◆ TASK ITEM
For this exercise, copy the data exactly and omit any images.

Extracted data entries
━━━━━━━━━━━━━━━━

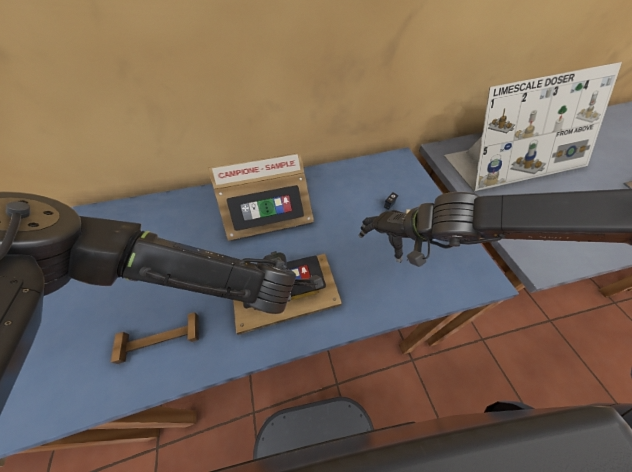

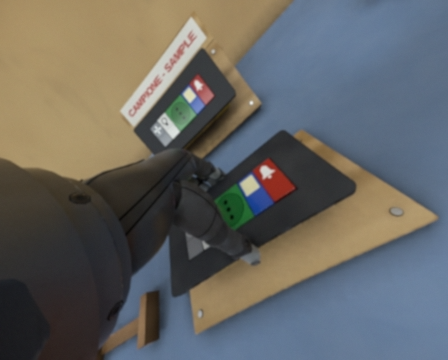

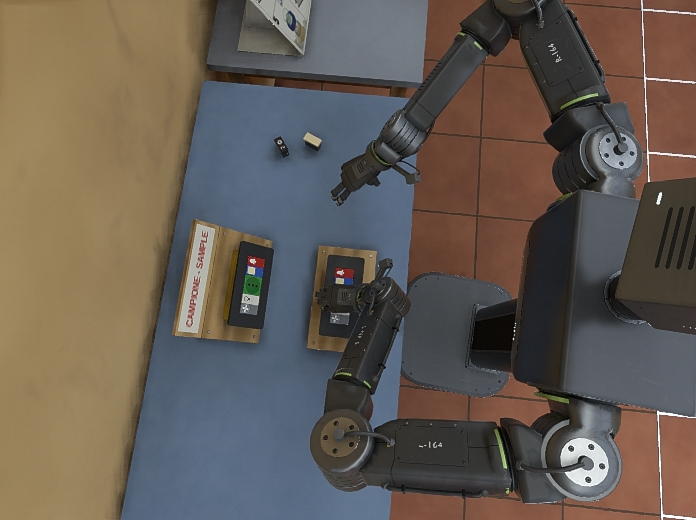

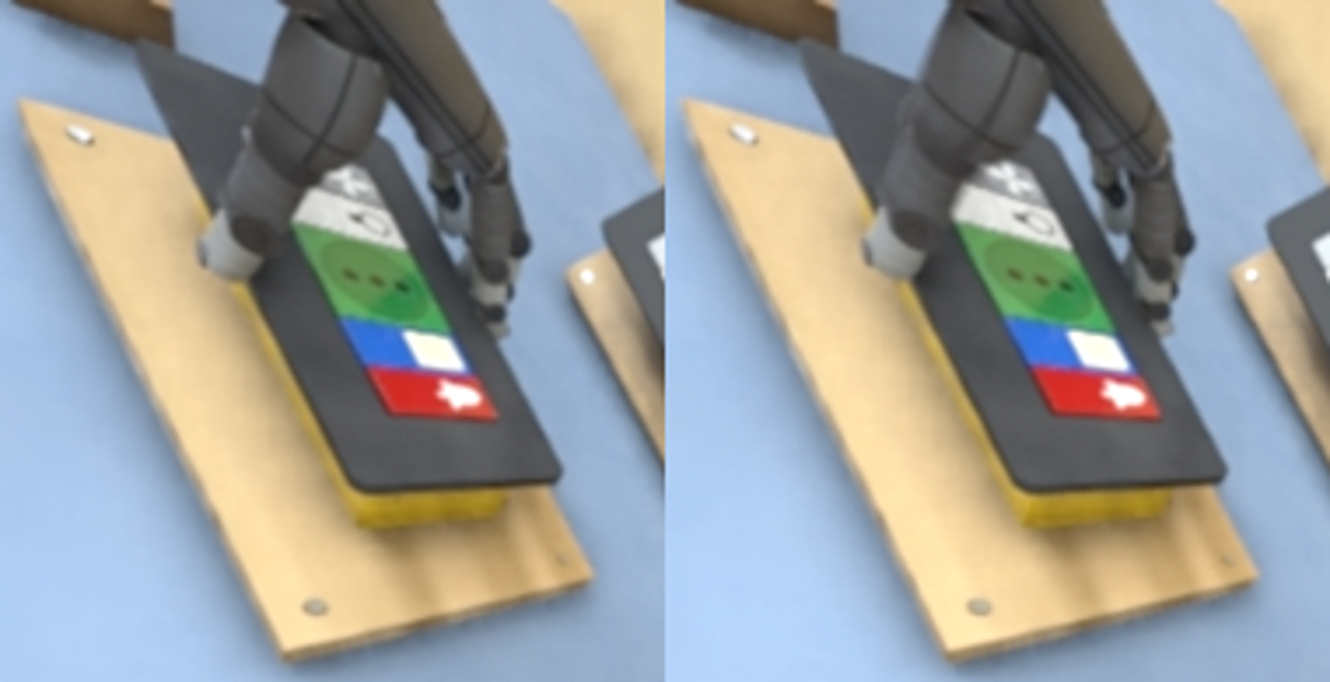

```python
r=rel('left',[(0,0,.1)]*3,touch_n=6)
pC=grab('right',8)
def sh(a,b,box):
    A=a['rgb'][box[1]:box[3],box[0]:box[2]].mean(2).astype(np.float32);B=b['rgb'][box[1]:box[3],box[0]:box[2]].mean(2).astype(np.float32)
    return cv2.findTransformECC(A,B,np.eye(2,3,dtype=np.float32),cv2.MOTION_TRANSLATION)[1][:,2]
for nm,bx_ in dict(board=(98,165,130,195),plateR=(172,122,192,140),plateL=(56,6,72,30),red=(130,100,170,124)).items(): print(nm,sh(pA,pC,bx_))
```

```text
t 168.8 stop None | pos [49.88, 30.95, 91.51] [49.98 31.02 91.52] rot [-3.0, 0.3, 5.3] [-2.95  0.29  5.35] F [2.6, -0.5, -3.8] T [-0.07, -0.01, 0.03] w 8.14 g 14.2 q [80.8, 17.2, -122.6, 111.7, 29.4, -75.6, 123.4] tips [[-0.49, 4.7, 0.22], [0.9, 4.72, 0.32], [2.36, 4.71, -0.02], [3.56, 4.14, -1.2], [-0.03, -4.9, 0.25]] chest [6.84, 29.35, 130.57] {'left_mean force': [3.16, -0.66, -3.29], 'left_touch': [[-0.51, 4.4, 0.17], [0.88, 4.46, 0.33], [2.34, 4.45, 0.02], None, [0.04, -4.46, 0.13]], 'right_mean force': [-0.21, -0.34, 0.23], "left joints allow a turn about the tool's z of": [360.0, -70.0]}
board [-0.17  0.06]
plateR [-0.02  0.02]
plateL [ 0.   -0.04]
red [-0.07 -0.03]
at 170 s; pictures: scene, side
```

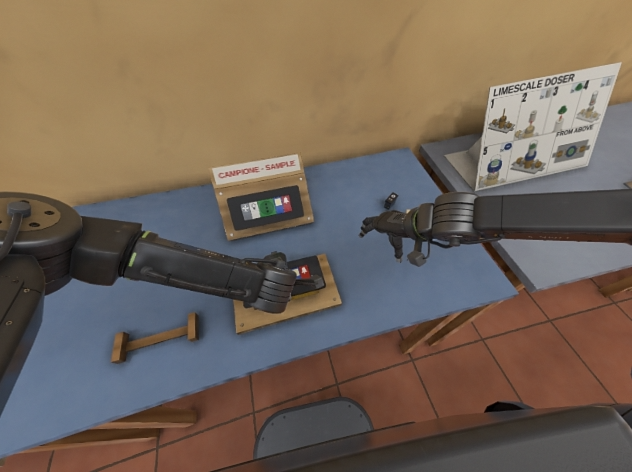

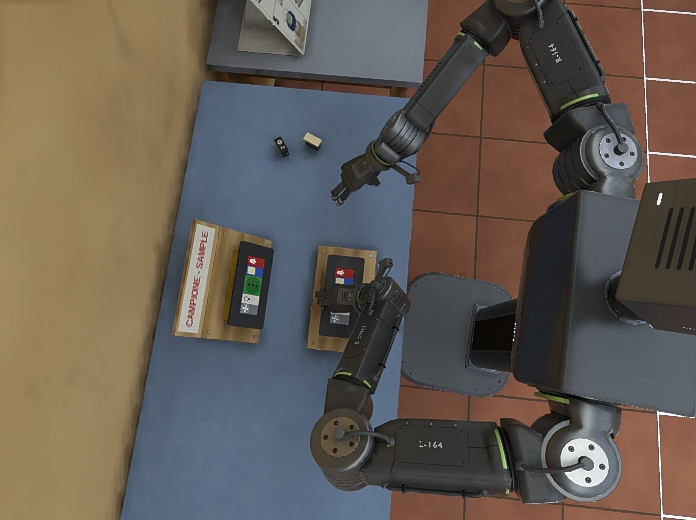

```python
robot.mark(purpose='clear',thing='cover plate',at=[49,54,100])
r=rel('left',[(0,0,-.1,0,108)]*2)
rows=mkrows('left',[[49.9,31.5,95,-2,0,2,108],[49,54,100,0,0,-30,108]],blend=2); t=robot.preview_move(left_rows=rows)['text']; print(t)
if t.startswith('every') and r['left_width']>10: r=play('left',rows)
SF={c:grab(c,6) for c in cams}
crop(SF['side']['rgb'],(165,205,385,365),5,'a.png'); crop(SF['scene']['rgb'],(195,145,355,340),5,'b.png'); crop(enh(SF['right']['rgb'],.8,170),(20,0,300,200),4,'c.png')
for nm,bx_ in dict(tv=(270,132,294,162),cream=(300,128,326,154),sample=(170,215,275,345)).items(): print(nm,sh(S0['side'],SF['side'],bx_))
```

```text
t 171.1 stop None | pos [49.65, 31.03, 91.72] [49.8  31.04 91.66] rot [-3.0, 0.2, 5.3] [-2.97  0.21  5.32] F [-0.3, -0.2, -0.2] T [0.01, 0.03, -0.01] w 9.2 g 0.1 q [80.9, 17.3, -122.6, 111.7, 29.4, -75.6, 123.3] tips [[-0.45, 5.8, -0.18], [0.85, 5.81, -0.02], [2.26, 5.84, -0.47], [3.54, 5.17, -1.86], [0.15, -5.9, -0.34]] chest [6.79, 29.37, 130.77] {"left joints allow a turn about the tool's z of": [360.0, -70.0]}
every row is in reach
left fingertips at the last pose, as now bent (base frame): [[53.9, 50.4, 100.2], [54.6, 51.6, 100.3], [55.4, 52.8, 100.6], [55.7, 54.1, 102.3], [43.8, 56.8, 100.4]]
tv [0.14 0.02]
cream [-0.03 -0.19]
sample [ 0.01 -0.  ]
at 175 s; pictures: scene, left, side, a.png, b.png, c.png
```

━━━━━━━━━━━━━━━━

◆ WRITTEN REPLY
```python
r=rel('left',[(0,0,.1)]*3,touch_n=6)
pC=grab('right',8)
def sh(a,b,box):
    A=a['rgb'][box[1]:box[3],box[0]:box[2]].mean(2).astype(np.float32);B=b['rgb'][box[1]:box[3],box[0]:box[2]].mean(2).astype(np.float32)
    return cv2.findTransformECC(A,B,np.eye(2,3,dtype=np.float32),cv2.MOTION_TRANSLATION)[1][:,2]
for nm,bx_ in dict(board=(98,165,130,195),plateR=(172,122,192,140),plateL=(56,6,72,30),red=(130,100,170,124)).items(): print(nm,sh(pA,pC,bx_))
```

```text
t 168.8 stop None | pos [49.88, 30.95, 91.51] [49.98 31.02 91.52] rot [-3.0, 0.3, 5.3] [-2.95  0.29  5.35] F [2.6, -0.5, -3.8] T [-0.07, -0.01, 0.03] w 8.14 g 14.2 q [80.8, 17.2, -122.6, 111.7, 29.4, -75.6, 123.4] tips [[-0.49, 4.7, 0.22], [0.9, 4.72, 0.32], [2.36, 4.71, -0.02], [3.56, 4.14, -1.2], [-0.03, -4.9, 0.25]] chest [6.84, 29.35, 130.57] {'left_mean force': [3.16, -0.66, -3.29], 'left_touch': [[-0.51, 4.4, 0.17], [0.88, 4.46, 0.33], [2.34, 4.45, 0.02], None, [0.04, -4.46, 0.13]], 'right_mean force': [-0.21, -0.34, 0.23], "left joints allow a turn about the tool's z of": [360.0, -70.0]}
board [-0.17  0.06]
plateR [-0.02  0.02]
plateL [ 0.   -0.04]
red [-0.07 -0.03]
at 170 s; pictures: scene, side
```



```python
robot.mark(purpose='clear',thing='cover plate',at=[49,54,100])
r=rel('left',[(0,0,-.1,0,108)]*2)
rows=mkrows('left',[[49.9,31.5,95,-2,0,2,108],[49,54,100,0,0,-30,108]],blend=2); t=robot.preview_move(left_rows=rows)['text']; print(t)
if t.startswith('every') and r['left_width']>10: r=play('left',rows)
SF={c:grab(c,6) for c in cams}
crop(SF['side']['rgb'],(165,205,385,365),5,'a.png'); crop(SF['scene']['rgb'],(195,145,355,340),5,'b.png'); crop(enh(SF['right']['rgb'],.8,170),(20,0,300,200),4,'c.png')
for nm,bx_ in dict(tv=(270,132,294,162),cream=(300,128,326,154),sample=(170,215,275,345)).items(): print(nm,sh(S0['side'],SF['side'],bx_))
```

```text
t 171.1 stop None | pos [49.65, 31.03, 91.72] [49.8  31.04 91.66] rot [-3.0, 0.2, 5.3] [-2.97  0.21  5.32] F [-0.3, -0.2, -0.2] T [0.01, 0.03, -0.01] w 9.2 g 0.1 q [80.9, 17.3, -122.6, 111.7, 29.4, -75.6, 123.3] tips [[-0.45, 5.8, -0.18], [0.85, 5.81, -0.02], [2.26, 5.84, -0.47], [3.54, 5.17, -1.86], [0.15, -5.9, -0.34]] chest [6.79, 29.37, 130.77] {"left joints allow a turn about the tool's z of": [360.0, -70.0]}
every row is in reach
left fingertips at the last pose, as now bent (base frame): [[53.9, 50.4, 100.2], [54.6, 51.6, 100.3], [55.4, 52.8, 100.6], [55.7, 54.1, 102.3], [43.8, 56.8, 100.4]]
tv [0.14 0.02]
cream [-0.03 -0.19]
sample [ 0.01 -0.  ]
at 175 s; pictures: scene, left, side, a.png, b.png, c.png
```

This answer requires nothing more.